Anche nel caso dell’Europa, ampio spazio sarà dedicato alla nuova scena jazz, con improvvisatori e improvvisatrici – fitta in quest’edizione la presenza di musiciste, ulteriore motivo di interesse per il festival berlinese – che sempre più si stanno facendo apprezzare in Europa e a livello internazionale. Prima fra tutte, la danese Mette Rasmussen, che, dopo anni di militanza nella Fire! Orchestra di Gustafsson e diversi progetti in solo e in duo, porterà a Berlino il suo Trio North (con il sodale Chris Corsano e Ingebrigt Håker Flaten); o, ancora, la pianista estone Kirke Karja (vincitrice in Italia del Premio Gaslini nel 2021), la batterista coreana Sun-Mi Hong – una delle protagoniste del panorama jazz di Amsterdam, dove vive – in quintetto, e la batterista greca ma berlinese d’adozione Evi Filippou (già in trio con Lara Alarcón e Maria Portugal, quest’ultima presente al festival con i brasiliani Quartabé), che si esibirà in uno dei concerti d’improvvisazione proposti nella mattinata di domenica 7 novembre, come da consuetudine pre-pandemica, nel setting informale di librerie, enoteche e gallerie d’arte nei dintorni della Festspielhaus.

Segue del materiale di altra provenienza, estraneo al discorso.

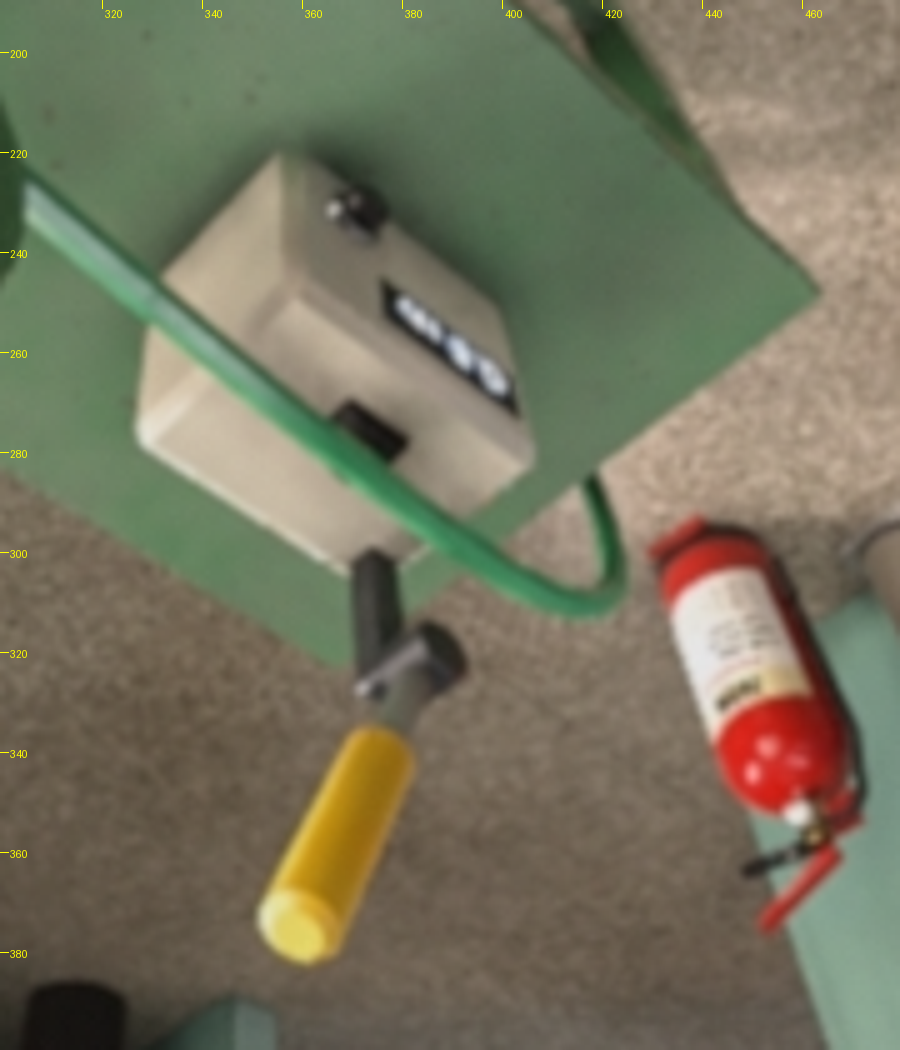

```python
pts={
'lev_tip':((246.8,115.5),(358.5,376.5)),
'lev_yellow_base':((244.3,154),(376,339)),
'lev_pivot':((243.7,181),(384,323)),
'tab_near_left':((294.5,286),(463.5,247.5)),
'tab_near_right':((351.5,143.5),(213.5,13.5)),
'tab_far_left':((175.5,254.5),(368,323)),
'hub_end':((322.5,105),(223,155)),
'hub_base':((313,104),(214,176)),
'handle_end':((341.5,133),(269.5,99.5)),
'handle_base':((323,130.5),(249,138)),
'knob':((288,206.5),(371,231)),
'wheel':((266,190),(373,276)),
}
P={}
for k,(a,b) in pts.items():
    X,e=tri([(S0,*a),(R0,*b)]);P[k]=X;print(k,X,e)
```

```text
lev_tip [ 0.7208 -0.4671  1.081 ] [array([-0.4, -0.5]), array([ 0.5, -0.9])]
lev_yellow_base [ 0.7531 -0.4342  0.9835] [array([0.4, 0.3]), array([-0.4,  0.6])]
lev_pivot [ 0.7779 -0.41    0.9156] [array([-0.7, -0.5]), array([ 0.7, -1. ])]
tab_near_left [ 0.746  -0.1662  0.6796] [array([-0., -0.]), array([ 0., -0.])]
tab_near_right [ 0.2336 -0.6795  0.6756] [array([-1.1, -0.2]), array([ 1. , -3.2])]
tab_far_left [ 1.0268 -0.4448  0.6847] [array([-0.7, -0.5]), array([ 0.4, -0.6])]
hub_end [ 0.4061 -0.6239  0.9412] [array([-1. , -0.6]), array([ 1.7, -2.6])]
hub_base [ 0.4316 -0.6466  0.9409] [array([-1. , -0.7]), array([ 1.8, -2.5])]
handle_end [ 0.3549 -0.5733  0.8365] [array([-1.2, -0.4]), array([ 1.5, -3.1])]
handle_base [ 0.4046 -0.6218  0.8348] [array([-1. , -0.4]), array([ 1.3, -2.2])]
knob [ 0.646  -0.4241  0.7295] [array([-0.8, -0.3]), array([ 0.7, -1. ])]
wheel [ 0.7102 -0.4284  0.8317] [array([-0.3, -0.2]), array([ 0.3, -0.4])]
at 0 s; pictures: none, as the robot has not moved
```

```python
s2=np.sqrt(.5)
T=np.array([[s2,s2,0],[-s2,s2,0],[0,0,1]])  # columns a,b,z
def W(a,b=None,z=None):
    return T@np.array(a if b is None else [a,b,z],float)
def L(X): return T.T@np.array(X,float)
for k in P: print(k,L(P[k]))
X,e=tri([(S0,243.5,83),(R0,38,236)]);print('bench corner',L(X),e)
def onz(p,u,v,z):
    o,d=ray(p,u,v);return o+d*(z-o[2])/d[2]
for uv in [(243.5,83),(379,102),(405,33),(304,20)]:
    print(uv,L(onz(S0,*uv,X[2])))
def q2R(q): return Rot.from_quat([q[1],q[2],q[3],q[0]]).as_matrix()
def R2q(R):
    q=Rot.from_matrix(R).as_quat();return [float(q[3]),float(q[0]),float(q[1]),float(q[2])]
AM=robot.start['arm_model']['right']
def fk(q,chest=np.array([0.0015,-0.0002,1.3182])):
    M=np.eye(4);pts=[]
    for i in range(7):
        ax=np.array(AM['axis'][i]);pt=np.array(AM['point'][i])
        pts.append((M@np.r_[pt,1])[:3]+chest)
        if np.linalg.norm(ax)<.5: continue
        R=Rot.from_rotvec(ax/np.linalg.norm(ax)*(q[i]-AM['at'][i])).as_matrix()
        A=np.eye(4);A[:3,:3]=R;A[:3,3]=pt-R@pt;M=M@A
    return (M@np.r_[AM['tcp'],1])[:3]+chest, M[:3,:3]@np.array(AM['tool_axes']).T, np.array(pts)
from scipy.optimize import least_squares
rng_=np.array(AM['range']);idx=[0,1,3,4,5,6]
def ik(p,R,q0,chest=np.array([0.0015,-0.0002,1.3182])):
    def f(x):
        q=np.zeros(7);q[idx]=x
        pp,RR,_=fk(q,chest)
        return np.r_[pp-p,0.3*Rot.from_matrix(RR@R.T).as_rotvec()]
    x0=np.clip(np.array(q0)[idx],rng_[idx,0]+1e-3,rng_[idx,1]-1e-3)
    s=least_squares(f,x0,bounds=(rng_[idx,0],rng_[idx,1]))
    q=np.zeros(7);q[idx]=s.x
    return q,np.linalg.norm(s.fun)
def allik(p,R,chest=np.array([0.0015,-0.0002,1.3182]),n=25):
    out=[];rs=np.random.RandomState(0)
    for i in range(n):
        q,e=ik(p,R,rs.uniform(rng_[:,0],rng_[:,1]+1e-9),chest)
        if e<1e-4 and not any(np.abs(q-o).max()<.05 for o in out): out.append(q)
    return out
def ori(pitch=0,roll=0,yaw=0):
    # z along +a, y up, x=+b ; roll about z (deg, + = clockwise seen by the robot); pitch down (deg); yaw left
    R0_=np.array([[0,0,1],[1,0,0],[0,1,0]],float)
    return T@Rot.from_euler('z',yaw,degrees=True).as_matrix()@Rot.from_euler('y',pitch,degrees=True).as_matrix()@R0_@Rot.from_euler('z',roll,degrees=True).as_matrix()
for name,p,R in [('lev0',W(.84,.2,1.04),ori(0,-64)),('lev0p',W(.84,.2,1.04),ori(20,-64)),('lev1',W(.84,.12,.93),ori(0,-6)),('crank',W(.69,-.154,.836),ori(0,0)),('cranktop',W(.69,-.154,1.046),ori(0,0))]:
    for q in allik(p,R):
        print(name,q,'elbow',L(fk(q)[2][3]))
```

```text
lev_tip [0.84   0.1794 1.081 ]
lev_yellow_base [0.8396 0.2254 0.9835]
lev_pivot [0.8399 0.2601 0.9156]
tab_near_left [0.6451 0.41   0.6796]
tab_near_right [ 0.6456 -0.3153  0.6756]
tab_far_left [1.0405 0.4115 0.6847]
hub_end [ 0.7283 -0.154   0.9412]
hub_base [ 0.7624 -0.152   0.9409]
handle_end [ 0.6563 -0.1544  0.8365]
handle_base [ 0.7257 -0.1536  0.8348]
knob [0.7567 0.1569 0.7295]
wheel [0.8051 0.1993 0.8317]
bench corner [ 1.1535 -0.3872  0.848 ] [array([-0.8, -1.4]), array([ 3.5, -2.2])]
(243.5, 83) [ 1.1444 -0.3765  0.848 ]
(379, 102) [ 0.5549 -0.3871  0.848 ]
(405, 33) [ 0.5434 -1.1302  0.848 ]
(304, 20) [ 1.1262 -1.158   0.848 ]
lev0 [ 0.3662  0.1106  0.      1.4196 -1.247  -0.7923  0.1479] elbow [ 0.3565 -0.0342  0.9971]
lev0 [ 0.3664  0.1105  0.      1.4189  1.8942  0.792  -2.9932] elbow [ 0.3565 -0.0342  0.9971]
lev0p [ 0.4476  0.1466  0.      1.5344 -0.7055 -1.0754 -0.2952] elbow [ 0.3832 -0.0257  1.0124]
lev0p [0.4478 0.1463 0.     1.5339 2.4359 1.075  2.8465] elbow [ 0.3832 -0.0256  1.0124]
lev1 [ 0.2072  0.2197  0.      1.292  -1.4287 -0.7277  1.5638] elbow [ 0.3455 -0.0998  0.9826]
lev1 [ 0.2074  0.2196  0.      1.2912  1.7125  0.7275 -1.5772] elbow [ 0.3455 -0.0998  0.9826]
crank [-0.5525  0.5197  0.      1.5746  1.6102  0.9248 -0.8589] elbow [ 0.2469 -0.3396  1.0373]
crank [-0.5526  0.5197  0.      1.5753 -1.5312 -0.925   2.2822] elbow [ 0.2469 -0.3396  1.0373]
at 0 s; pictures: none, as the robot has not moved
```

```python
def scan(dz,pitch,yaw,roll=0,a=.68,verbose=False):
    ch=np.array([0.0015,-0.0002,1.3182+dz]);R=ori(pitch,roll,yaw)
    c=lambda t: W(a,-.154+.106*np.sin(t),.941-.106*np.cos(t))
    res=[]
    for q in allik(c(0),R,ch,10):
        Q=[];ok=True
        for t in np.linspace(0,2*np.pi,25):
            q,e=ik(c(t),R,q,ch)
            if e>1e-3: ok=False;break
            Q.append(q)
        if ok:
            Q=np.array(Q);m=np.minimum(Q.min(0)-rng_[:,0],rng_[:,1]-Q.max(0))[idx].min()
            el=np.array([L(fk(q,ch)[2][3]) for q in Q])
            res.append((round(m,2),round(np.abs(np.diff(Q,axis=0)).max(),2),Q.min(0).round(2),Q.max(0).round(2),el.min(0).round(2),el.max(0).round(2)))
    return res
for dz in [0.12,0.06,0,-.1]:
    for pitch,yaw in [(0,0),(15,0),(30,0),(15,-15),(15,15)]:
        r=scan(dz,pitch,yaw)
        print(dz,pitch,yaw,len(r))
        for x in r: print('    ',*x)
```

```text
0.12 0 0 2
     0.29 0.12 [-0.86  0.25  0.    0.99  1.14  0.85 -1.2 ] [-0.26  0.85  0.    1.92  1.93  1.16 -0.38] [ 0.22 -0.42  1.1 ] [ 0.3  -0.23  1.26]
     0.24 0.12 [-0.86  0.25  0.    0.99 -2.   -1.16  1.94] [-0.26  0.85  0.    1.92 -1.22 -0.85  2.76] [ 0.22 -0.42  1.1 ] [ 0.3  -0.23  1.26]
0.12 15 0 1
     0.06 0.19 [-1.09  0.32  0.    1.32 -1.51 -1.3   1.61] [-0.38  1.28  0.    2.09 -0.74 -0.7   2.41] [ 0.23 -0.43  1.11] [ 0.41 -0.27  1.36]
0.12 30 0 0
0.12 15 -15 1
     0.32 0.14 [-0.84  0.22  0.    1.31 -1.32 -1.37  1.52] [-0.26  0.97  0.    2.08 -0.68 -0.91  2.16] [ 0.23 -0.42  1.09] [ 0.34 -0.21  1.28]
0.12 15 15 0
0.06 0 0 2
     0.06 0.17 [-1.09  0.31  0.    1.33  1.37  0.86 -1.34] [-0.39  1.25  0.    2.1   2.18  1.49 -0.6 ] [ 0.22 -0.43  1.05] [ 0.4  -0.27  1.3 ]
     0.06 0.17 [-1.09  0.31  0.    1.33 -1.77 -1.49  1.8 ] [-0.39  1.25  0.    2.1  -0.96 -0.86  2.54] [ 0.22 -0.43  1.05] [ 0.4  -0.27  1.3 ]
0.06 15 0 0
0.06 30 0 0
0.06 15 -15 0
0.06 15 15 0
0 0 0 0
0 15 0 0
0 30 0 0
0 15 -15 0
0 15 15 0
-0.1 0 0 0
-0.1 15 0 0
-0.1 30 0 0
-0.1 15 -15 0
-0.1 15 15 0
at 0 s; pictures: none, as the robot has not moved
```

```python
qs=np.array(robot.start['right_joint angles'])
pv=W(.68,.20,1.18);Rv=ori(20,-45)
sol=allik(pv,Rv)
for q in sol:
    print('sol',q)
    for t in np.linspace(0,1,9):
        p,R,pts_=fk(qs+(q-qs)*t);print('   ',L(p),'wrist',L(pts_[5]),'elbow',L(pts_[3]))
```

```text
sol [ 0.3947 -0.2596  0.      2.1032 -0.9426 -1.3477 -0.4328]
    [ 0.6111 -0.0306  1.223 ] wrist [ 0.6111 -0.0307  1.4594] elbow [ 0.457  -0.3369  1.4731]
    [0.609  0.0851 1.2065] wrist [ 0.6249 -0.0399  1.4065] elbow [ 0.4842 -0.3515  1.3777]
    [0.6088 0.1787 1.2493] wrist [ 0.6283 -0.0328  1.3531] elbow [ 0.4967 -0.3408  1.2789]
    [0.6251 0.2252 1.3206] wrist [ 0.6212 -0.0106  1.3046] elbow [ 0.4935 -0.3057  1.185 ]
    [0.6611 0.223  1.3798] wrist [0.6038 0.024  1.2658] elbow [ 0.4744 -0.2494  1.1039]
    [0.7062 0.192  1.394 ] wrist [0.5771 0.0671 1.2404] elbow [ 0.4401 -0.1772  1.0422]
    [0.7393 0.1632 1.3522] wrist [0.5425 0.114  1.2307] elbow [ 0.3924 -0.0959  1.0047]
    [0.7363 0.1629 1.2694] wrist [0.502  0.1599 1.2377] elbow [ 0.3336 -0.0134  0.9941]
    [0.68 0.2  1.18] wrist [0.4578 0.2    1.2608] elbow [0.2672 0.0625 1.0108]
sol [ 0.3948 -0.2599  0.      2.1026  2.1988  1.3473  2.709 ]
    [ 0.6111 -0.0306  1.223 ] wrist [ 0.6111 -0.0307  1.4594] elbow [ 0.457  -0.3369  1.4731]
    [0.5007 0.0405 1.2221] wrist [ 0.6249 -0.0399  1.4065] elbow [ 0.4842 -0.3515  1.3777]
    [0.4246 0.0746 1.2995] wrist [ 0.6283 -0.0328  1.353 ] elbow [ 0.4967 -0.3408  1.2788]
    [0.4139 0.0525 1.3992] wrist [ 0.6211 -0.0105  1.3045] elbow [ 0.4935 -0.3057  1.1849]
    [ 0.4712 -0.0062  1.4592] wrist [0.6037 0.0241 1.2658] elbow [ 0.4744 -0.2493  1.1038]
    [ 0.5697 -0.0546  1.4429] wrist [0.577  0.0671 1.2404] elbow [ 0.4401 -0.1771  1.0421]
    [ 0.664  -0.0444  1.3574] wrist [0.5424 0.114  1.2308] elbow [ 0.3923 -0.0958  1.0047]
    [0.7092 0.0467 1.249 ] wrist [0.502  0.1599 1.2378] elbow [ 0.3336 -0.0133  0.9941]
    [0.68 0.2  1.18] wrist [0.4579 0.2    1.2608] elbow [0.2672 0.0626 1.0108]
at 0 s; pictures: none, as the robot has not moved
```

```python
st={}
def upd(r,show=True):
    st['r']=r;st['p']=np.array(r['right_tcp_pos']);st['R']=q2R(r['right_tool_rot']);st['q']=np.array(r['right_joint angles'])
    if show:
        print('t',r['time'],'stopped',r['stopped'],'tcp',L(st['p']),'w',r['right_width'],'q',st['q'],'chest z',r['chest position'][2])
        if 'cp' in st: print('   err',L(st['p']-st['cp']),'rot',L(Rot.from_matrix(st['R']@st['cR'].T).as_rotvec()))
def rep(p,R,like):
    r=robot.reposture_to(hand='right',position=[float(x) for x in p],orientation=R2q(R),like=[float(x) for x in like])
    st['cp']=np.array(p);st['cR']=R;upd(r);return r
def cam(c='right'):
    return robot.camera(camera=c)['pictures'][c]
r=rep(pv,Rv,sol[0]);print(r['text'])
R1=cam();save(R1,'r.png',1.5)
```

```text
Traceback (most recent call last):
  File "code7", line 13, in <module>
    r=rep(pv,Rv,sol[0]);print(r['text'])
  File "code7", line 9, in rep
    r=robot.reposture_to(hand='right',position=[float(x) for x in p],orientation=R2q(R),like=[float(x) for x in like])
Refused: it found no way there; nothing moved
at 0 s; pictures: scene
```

In questa ricchissima panoramica europea, infine, non potevano mancare uno sguardo alla Scandinavia, con Gard Nilssen e la sua Supersonic Orchestra, né l’attenzione verso la scena germanica e soprattutto berlinese, tipicamente cosmopolita e musicalmente poliglotta, tra cui spicca il collettivo Umlaut (fondato nel 2004 a Stoccolma, ma con diramazioni anche a Parigi e Berlino), presente al festival in diverse costellazioni (il già citato trio di Sven-Åke Johansson, il quartetto Die Hochstapler e la Umlaut Big Band).
Impossibile, va da sé, menzionare in questo contesto tutti gli artisti che saranno presenti a Berlino, come da programma: ne parleremo però prossimamente, al ritorno da un festival che si prospetta anche quest’anno avventuroso, quanto solido, in una visione del jazz e della musica creativa lontana da compromessi, radicata nel contesto culturale, storico e politico da cui emerge, e proiettata verso il superamento dei propri limiti.